Other historians, meanwhile, have shown that the Judiciary Act of 1789 undercut Scalia further. It allowed deputy marshals to be removed by federal judges. Even today, federal judges have the power to appoint interim U.S. attorneys. (Scalia addressed this statute but not sufficiently on his exclusivity claim).
The first draft of the Judiciary Act also gave the Supreme Court the power to appoint the attorney general and gave district judges the power to appoint district attorneys. These provisions were deleted and not replaced, so their appointment reverted to the default under the Constitution: presidential appointment. But the first Congress showed in this draft that they did not think Scalia’s view was at all obvious, settled, or “quintessential.”

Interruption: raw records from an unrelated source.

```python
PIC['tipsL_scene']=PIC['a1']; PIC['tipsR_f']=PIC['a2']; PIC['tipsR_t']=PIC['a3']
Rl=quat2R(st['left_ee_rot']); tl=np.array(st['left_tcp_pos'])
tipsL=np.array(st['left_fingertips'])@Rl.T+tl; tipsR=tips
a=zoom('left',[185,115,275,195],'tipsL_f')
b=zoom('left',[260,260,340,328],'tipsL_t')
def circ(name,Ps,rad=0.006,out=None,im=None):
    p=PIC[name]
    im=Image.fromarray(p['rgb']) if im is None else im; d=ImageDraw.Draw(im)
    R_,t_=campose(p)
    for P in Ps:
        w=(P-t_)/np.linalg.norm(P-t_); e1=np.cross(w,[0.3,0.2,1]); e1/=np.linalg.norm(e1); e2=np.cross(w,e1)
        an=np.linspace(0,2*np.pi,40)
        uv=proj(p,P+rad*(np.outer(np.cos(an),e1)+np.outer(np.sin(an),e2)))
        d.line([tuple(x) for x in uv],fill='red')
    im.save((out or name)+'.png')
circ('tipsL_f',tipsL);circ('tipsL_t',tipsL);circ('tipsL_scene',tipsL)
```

We can also find out how the founding generation understood the role of law enforcement by looking at its state constitutions. State constitutions adopted separate branches, and often declared a separation of powers explicitly, unlike the federal Constitution. Nevertheless, many state constitutions did not reflect Scalia’s formalism. In my own research, I have found that early state constitutions sometimes placed attorneys general and prosecutors under the judiciary article or judicial sections of their constitutions. These constitutions grouped attorneys general together with judges and judicial officers. These practices continued in many new frontier states established from the 1790s through the 1830s. Moreover, some of the constitutions assigned the power of appointment of law enforcement officials to the legislature with no role for the governor, and some assigned this appointment power to the judges. For example, Virginia’s 1776 Constitution, drafted by James Madison, George Mason, and other key figures of the founding, gave the governor the power to appoint justices of the peace, but gave the legislature the power to appoint the attorney general, and gave judges the power to appoint sheriffs, coroners, and constables. The founders clearly did not share Scalia’s opinion here.
Instead of his Morrison dissent representing Scalia’s greatness, I would suggest that his dissent reveals some of Scalia’s biggest flaws: too formalistic to see nuance, oversimplifying history in search of results, and not sufficiently engaged with the relevant historical literature.
Sen. Dick Durbin joked during Thursday’s proceedings: “Some senators would prefer stare Scalia to stare decisis.” Durbin is diagnosing part of the problem: Some have such faith in Scalia that they treat his vote as more important than all the other justices combined. But that’s not how law or history works. Great dissents can become canonical and overtake the original majority, but only if they are revealed to be fundamentally correct over time, both factually and morally. The great protest dissents of Justice John Marshall Harlan or Justice Oliver Wendell Holmes come to mind. Scalia’s dissent was wrong on its own originalist terms, and it still serves as a red flag against his kind of hyperformalist originalism. Given that Scalia’s dissent was unkind to the historical evidence, it is fair that history will be unkind to Scalia’s dissent, and history also might be unkind to the Republican senators relying on it to obstruct an important bill.